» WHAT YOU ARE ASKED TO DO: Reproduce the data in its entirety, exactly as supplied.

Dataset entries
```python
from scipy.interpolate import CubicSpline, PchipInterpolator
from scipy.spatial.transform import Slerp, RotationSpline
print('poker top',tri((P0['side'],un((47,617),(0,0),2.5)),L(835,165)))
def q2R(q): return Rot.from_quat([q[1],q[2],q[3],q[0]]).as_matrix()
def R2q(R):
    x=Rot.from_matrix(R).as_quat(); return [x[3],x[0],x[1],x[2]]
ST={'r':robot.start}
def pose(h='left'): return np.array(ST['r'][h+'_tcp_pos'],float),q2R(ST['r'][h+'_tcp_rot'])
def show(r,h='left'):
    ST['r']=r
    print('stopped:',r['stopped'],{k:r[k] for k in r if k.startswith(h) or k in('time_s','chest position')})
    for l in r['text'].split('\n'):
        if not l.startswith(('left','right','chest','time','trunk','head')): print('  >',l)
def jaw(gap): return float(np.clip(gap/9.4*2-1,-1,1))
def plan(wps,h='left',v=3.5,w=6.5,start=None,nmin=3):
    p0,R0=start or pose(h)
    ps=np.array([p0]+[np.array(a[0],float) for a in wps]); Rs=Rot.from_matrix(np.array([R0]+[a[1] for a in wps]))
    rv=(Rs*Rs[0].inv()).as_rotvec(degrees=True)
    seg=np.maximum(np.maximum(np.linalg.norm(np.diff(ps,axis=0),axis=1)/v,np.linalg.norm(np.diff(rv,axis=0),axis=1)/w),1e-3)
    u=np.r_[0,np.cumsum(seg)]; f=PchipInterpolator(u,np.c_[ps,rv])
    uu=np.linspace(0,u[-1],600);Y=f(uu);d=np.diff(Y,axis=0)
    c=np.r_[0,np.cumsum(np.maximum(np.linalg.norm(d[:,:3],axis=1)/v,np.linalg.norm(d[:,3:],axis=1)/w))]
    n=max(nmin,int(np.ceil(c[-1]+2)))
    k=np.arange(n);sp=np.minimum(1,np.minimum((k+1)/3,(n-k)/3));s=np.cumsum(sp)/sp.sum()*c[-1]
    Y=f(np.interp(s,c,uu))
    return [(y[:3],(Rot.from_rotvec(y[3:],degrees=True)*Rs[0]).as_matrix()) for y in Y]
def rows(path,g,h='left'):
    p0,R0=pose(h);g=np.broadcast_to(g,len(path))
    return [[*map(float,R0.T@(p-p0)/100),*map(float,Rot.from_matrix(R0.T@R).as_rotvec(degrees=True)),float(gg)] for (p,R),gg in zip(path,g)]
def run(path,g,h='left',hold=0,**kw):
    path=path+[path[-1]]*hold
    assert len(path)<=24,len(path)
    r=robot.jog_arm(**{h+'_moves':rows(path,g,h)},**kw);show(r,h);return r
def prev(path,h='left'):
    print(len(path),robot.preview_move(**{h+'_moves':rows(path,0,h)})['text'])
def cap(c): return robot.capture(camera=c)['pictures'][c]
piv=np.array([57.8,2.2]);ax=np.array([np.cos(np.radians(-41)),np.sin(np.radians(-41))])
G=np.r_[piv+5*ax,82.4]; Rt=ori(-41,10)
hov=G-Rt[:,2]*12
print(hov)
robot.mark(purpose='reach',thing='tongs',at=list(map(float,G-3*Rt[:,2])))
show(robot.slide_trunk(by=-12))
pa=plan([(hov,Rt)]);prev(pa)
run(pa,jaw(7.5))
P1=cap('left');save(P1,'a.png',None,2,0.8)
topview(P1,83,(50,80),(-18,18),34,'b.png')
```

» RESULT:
```python
from scipy.interpolate import CubicSpline, PchipInterpolator
from scipy.spatial.transform import Slerp, RotationSpline
print('poker top',tri((P0['side'],un((47,617),(0,0),2.5)),L(835,165)))
def q2R(q): return Rot.from_quat([q[1],q[2],q[3],q[0]]).as_matrix()
def R2q(R):
    x=Rot.from_matrix(R).as_quat(); return [x[3],x[0],x[1],x[2]]
ST={'r':robot.start}
def pose(h='left'): return np.array(ST['r'][h+'_tcp_pos'],float),q2R(ST['r'][h+'_tcp_rot'])
def show(r,h='left'):
    ST['r']=r
    print('stopped:',r['stopped'],{k:r[k] for k in r if k.startswith(h) or k in('time_s','chest position')})
    for l in r['text'].split('\n'):
        if not l.startswith(('left','right','chest','time','trunk','head')): print('  >',l)
def jaw(gap): return float(np.clip(gap/9.4*2-1,-1,1))
def plan(wps,h='left',v=3.5,w=6.5,start=None,nmin=3):
    p0,R0=start or pose(h)
    ps=np.array([p0]+[np.array(a[0],float) for a in wps]); Rs=Rot.from_matrix(np.array([R0]+[a[1] for a in wps]))
    rv=(Rs*Rs[0].inv()).as_rotvec(degrees=True)
    seg=np.maximum(np.maximum(np.linalg.norm(np.diff(ps,axis=0),axis=1)/v,np.linalg.norm(np.diff(rv,axis=0),axis=1)/w),1e-3)
    u=np.r_[0,np.cumsum(seg)]; f=PchipInterpolator(u,np.c_[ps,rv])
    uu=np.linspace(0,u[-1],600);Y=f(uu);d=np.diff(Y,axis=0)
    c=np.r_[0,np.cumsum(np.maximum(np.linalg.norm(d[:,:3],axis=1)/v,np.linalg.norm(d[:,3:],axis=1)/w))]
    n=max(nmin,int(np.ceil(c[-1]+2)))
    k=np.arange(n);sp=np.minimum(1,np.minimum((k+1)/3,(n-k)/3));s=np.cumsum(sp)/sp.sum()*c[-1]
    Y=f(np.interp(s,c,uu))
    return [(y[:3],(Rot.from_rotvec(y[3:],degrees=True)*Rs[0]).as_matrix()) for y in Y]
def rows(path,g,h='left'):
    p0,R0=pose(h);g=np.broadcast_to(g,len(path))
    return [[*map(float,R0.T@(p-p0)/100),*map(float,Rot.from_matrix(R0.T@R).as_rotvec(degrees=True)),float(gg)] for (p,R),gg in zip(path,g)]
def run(path,g,h='left',hold=0,**kw):
    path=path+[path[-1]]*hold
    assert len(path)<=24,len(path)
    r=robot.jog_arm(**{h+'_moves':rows(path,g,h)},**kw);show(r,h);return r
def prev(path,h='left'):
    print(len(path),robot.preview_move(**{h+'_moves':rows(path,0,h)})['text'])
def cap(c): return robot.capture(camera=c)['pictures'][c]
piv=np.array([57.8,2.2]);ax=np.array([np.cos(np.radians(-41)),np.sin(np.radians(-41))])
G=np.r_[piv+5*ax,82.4]; Rt=ori(-41,10)
hov=G-Rt[:,2]*12
print(hov)
robot.mark(purpose='reach',thing='tongs',at=list(map(float,G-3*Rt[:,2])))
show(robot.slide_trunk(by=-12))
pa=plan([(hov,Rt)]);prev(pa)
run(pa,jaw(7.5))
P1=cap('left');save(P1,'a.png',None,2,0.8)
topview(P1,83,(50,80),(-18,18),34,'b.png')
```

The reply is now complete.